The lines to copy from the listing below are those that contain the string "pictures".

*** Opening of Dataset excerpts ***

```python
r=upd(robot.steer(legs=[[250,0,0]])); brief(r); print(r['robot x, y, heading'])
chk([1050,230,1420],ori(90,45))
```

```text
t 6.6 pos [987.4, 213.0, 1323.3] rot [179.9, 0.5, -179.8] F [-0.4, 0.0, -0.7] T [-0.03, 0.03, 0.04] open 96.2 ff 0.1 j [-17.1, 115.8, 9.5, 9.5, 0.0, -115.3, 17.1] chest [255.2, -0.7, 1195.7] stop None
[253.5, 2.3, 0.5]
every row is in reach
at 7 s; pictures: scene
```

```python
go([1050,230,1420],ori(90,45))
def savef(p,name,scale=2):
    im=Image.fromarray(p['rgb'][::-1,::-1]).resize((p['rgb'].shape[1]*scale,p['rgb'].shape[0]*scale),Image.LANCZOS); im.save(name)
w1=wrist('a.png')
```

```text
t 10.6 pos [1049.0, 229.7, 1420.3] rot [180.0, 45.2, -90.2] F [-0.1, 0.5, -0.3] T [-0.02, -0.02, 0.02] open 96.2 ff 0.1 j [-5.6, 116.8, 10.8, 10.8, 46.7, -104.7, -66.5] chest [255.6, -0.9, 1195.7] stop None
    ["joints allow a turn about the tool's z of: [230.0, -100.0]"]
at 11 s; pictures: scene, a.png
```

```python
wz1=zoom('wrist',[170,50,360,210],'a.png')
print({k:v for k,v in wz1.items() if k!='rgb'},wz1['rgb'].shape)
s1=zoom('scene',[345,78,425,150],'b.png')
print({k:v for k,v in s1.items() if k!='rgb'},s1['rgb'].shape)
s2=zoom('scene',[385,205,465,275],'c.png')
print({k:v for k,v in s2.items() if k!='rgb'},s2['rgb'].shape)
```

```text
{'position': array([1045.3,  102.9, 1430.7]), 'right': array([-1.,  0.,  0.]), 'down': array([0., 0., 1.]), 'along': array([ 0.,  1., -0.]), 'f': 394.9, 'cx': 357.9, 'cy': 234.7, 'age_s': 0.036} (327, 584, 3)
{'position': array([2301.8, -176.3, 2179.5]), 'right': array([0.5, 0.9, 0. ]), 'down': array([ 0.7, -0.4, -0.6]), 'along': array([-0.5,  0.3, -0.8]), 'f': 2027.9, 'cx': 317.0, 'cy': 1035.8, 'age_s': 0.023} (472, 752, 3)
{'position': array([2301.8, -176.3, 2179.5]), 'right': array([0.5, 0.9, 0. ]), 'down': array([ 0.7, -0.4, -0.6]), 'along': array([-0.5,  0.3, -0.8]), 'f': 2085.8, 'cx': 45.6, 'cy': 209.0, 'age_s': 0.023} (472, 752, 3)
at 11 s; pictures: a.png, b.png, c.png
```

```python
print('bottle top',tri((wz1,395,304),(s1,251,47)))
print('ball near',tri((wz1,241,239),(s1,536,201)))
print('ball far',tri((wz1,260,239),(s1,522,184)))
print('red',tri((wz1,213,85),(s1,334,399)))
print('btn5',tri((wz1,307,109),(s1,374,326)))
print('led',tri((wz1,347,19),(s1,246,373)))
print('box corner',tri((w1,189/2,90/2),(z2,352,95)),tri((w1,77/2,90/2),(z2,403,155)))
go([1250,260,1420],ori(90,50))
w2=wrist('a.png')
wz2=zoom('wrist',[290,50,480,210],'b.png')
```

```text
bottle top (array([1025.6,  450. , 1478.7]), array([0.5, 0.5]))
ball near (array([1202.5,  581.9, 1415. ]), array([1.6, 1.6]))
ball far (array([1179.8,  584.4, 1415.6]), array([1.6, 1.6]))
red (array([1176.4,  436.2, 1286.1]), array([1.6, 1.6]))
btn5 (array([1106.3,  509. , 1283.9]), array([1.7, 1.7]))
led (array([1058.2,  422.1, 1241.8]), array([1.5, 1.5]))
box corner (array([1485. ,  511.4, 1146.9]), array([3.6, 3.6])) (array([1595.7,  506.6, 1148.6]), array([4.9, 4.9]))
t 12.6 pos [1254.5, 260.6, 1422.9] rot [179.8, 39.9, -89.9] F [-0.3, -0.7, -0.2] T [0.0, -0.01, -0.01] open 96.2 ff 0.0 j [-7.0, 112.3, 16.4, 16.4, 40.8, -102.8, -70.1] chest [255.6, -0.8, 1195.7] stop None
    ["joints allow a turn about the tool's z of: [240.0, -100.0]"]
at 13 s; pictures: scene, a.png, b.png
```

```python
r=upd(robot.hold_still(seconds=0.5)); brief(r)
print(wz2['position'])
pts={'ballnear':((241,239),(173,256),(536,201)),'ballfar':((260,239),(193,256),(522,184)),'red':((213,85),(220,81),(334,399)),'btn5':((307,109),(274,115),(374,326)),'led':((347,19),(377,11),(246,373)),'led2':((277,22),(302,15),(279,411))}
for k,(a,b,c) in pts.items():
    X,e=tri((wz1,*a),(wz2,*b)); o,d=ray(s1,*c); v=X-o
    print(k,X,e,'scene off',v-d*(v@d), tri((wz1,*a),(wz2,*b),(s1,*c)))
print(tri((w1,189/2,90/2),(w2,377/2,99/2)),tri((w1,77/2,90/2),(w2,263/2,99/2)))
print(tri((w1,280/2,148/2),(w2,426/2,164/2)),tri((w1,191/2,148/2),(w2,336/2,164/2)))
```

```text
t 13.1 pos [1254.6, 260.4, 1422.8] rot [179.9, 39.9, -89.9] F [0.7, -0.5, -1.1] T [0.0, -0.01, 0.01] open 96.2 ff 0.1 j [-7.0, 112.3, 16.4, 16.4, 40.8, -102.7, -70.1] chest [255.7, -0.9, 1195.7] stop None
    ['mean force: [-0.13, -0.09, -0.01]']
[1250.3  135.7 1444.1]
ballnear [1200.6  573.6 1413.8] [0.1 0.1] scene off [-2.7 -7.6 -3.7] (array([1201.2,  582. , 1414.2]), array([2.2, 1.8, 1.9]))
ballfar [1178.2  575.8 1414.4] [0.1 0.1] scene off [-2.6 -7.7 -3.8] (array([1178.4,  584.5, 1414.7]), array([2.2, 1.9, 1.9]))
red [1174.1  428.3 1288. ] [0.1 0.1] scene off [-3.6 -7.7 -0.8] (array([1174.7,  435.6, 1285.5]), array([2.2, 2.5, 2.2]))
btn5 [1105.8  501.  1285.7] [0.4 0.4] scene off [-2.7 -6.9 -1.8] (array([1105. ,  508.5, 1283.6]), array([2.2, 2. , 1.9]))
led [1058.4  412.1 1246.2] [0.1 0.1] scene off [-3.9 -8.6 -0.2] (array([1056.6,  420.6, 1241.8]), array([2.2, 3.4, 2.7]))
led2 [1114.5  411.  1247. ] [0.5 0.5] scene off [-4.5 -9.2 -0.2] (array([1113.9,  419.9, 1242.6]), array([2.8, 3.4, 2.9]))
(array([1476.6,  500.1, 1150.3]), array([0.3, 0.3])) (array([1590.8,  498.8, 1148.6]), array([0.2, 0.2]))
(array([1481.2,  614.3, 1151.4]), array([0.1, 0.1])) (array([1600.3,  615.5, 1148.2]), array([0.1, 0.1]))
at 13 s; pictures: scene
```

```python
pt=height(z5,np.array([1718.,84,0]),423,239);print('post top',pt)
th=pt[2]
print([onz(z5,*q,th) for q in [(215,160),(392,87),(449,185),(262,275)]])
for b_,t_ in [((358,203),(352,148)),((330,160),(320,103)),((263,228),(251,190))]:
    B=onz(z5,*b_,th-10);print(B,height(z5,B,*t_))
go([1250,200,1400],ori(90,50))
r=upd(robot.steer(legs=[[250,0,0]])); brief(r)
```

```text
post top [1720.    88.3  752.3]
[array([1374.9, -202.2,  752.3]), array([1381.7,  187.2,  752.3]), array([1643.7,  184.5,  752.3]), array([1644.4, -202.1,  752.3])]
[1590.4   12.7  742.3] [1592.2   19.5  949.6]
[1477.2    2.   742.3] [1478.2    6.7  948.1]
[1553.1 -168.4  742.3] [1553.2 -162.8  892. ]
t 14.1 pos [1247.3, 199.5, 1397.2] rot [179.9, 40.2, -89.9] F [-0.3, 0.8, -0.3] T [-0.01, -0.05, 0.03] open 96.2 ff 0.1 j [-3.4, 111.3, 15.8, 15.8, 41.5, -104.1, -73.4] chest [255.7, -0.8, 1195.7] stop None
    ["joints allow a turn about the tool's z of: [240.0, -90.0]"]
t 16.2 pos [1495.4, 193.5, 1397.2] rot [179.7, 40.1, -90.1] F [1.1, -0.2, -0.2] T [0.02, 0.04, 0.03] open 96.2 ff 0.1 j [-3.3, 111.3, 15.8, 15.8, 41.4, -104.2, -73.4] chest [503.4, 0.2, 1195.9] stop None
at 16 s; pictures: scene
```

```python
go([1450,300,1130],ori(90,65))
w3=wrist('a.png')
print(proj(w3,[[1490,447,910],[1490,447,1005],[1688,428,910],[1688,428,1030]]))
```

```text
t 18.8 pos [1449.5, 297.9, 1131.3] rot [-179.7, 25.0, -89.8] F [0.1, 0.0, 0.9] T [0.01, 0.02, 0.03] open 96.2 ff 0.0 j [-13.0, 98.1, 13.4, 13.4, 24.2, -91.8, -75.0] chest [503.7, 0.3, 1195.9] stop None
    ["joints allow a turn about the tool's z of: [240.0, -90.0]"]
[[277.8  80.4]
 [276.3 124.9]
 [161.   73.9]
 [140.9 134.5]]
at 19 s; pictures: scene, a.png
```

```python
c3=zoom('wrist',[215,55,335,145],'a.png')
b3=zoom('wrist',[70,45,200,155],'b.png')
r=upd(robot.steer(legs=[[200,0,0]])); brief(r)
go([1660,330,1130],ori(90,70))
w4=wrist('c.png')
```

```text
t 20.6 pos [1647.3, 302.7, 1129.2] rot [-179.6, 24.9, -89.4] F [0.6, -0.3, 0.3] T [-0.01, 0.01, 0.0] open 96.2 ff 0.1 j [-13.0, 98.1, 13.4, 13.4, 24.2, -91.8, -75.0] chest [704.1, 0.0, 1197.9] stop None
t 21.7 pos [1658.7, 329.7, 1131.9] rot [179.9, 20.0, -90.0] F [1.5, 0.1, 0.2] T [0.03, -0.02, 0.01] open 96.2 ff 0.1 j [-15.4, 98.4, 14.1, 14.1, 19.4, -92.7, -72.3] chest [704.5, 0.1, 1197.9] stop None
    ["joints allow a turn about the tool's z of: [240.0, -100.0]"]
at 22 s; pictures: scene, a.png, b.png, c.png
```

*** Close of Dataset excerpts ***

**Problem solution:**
at 7 s; pictures: scene
at 11 s; pictures: scene, a.png
at 11 s; pictures: a.png, b.png, c.png
at 13 s; pictures: scene, a.png, b.png
at 13 s; pictures: scene
at 16 s; pictures: scene
at 19 s; pictures: scene, a.png
at 22 s; pictures: scene, a.png, b.png, c.png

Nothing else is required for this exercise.